Open StanfordAlan opened 6 years ago

StanfordAlan commented 6 years ago

Is there a way to not capture or at least not show the g-recaptcha-response in the entries? It takes up almost all of my screen so that the other columns are squished to the point I can't read them.

Thanks!

mdsimpson commented 6 years ago

In the CFDB options, you can indicate the names of fields that you do not wish it to capture.

bkjproductions commented 5 years ago

To me, it would be OK if that data came at the end of the row, perhaps, but that is probably something to take up with the CF7 author or our Overlords at Google.
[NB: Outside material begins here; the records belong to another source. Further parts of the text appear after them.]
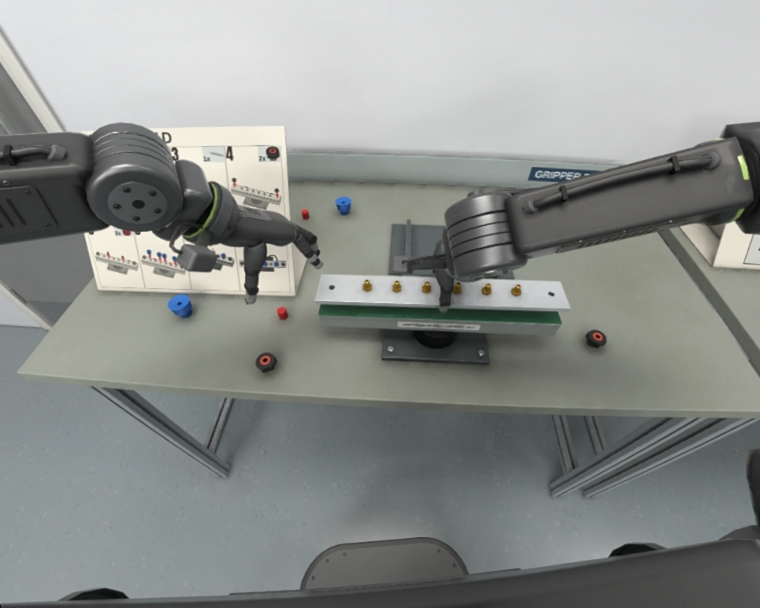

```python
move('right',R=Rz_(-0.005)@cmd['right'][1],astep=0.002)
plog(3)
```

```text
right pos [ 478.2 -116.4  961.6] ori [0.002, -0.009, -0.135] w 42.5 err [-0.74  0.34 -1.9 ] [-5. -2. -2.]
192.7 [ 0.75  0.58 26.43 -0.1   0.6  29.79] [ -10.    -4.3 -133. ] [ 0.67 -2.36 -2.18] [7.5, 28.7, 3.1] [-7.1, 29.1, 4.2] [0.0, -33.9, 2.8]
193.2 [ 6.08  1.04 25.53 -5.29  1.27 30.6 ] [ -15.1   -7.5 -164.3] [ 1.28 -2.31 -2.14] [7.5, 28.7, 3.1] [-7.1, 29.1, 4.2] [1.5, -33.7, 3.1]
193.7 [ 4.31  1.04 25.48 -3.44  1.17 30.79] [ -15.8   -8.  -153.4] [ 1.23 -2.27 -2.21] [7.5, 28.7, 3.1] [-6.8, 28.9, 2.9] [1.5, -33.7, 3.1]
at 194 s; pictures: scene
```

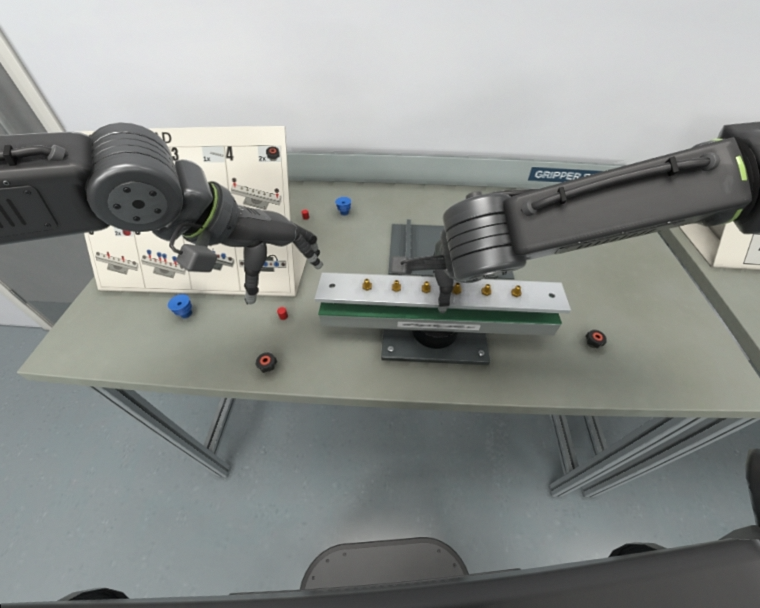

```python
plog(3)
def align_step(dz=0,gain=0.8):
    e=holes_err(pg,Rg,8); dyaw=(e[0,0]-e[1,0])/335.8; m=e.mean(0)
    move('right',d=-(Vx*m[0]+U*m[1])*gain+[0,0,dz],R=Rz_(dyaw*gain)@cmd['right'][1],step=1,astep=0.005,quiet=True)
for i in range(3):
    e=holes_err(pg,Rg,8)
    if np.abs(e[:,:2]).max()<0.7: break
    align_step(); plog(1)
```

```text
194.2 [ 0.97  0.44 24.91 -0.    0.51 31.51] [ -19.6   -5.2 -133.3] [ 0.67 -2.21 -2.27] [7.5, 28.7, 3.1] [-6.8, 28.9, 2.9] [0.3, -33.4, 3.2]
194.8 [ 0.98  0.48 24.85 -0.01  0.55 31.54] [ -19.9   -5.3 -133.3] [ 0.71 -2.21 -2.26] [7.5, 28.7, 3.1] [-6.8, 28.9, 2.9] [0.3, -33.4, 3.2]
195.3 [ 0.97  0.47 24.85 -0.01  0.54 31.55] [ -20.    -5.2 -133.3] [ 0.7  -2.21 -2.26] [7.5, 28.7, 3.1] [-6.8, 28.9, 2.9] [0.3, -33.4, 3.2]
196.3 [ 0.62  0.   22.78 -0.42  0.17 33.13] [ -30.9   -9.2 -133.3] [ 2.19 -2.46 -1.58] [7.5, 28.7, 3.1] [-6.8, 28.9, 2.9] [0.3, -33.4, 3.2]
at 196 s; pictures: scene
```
Is this the setting: Do not save fields in DB named (comma-separated list, no spaces) I guess once some data has been saved, I would have to go back and delete all the form's data after applying this setting.
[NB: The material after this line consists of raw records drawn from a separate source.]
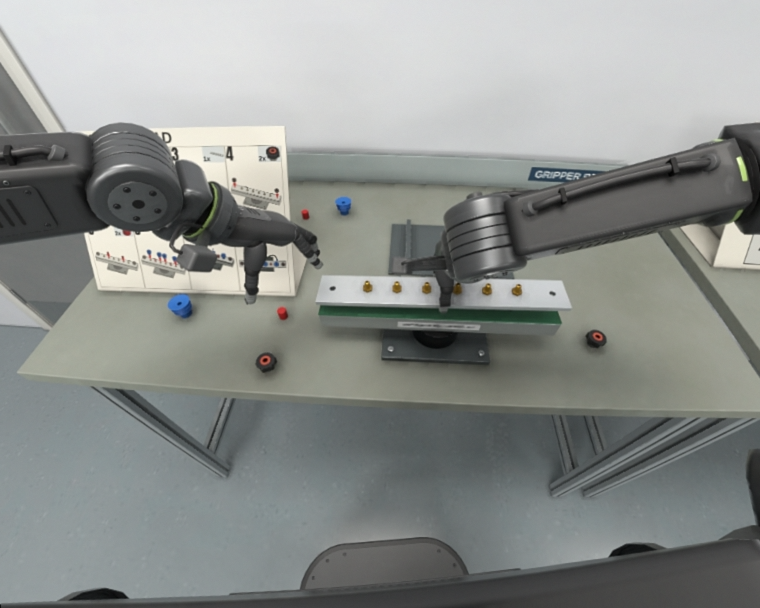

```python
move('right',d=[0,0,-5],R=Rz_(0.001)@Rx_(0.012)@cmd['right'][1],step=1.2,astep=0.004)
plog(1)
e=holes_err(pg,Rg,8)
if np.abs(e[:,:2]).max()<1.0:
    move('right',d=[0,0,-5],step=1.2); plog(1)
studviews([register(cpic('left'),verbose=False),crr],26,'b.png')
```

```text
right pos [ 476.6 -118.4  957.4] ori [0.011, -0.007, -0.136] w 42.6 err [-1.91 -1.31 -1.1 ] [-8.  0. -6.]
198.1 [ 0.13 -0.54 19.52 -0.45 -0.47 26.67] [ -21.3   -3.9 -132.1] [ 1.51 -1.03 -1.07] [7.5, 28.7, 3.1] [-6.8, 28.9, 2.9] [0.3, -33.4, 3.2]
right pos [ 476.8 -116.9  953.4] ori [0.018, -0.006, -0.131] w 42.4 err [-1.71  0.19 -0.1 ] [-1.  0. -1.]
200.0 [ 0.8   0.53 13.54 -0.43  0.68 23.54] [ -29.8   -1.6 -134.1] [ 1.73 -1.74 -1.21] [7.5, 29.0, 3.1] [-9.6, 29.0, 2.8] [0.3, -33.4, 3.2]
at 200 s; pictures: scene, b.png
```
I was thinking you could just HIDE the data, or ellipsize it. I don't mind that it's there, per se, just hate seeing it in the otherwise clean interface.

I was trying to hide using this css:

th[title=g-recaptcha-response], td[title=g-recaptcha-response] {display:none;} but that makes my columns go all wonky.

How about ellipsize the table, by default, maybe even for any large data? Something like this, though there is some funky inline width-setting probably from the sortable columns that is throwing off my alignment, even with my dreaded !important bit stuck in there:

th[title=g-recaptcha-response], td[title=g-recaptcha-response] {width: 100px!important;} td[title=g-recaptcha-response] div { text-wrap: unset; width: 100px; white-space: nowrap; overflow: hidden!important; text-overflow: ellipsis; }

Nice that you've given each TD a title so it can be accessed, BTW!